Lake Casa Blanca International State Park is a 525-acre state park located in Laredo, Texas, United States a few miles east of the border with Mexico. The park was originally managed by Webb County and the City of Laredo. It opened as a state park in 1991 and is managed by the Texas Parks and Wildlife Department.

==Nature==
During the Eocene Epoch, about 38 to 54 million years ago, the area was a tropical, mangrove palm swamp. Paleontologists have unearthed fossils of primates, fish and reptiles in the park.

===Animals===
Mammal species likely to be seen in the park are black-tailed jackrabbit and eastern cottontail and white-tailed deer. The threatened Texas horned lizard has been sighted in the park. Common birds in the park are vermilion flycatcher, golden-fronted and ladder-backed woodpeckers, cactus wren, mourning and white-winged dove, Couch's kingbird and greater roadrunner.

===Plants===
The park is in the Tamaulipan mezquital ecoregion. Plants typical of this country include honey mesquite, palo verde and prickly pear cactus.

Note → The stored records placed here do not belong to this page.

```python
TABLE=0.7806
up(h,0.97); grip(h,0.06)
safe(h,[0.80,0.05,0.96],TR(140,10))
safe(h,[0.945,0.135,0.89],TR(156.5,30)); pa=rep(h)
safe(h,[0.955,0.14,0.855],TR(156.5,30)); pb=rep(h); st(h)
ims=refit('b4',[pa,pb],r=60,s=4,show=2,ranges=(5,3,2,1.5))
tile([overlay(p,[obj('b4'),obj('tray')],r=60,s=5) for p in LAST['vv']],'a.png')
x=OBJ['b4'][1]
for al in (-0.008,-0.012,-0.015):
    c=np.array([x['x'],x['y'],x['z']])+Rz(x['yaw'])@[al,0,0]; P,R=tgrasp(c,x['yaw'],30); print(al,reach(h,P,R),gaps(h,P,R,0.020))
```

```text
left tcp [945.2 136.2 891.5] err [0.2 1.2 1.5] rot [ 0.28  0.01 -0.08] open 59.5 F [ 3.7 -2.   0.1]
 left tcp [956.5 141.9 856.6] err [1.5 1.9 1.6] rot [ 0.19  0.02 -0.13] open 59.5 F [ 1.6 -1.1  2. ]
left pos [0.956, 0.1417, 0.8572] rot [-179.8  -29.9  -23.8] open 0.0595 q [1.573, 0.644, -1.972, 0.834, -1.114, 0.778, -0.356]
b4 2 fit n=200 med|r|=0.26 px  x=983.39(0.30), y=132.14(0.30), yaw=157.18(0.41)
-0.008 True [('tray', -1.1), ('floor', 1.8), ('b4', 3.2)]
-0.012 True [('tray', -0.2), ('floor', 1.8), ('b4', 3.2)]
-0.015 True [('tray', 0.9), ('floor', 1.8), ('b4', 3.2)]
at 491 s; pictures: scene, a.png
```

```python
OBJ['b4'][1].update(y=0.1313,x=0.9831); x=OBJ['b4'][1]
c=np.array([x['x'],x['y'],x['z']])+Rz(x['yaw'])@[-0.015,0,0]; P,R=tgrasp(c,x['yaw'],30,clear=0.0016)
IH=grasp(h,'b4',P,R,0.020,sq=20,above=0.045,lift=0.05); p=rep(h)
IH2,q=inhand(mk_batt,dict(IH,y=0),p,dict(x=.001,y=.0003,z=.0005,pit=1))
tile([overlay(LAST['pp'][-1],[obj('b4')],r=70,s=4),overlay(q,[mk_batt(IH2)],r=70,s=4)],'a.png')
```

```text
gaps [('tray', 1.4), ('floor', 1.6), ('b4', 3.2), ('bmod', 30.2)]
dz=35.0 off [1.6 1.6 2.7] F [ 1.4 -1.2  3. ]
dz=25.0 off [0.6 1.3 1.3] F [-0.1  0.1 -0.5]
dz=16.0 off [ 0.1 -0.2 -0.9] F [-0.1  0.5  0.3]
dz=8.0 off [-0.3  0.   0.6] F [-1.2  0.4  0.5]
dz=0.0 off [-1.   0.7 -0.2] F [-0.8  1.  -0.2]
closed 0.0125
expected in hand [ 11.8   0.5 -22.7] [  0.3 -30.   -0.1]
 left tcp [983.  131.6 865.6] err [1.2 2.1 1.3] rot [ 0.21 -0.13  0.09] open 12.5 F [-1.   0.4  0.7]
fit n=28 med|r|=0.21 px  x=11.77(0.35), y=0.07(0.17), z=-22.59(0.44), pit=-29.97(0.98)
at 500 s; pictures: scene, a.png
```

Guajillo and huisache is abundant, and other species such as horse crippler and fishhook cactus can be found as well.

==Activities==
Lake Casa Blanca is accessible from the park and water activities including swimming, boating, jet-skiing, and water-skiing are popular. Anglers catch largemouth bass, sunfish, white crappie, black crappie, bluegill, channel catfish and blue catfish in the lake.

They are few other large public recreational areas in and around Laredo, so the day-use part of the park sees heavy traffic, especially on weekends and holidays. The locals gather to picnic and use the playground, baseball field, and volleyball and basketball courts.

Other activities include hiking, cycling, birdwatching, geocaching, and camping.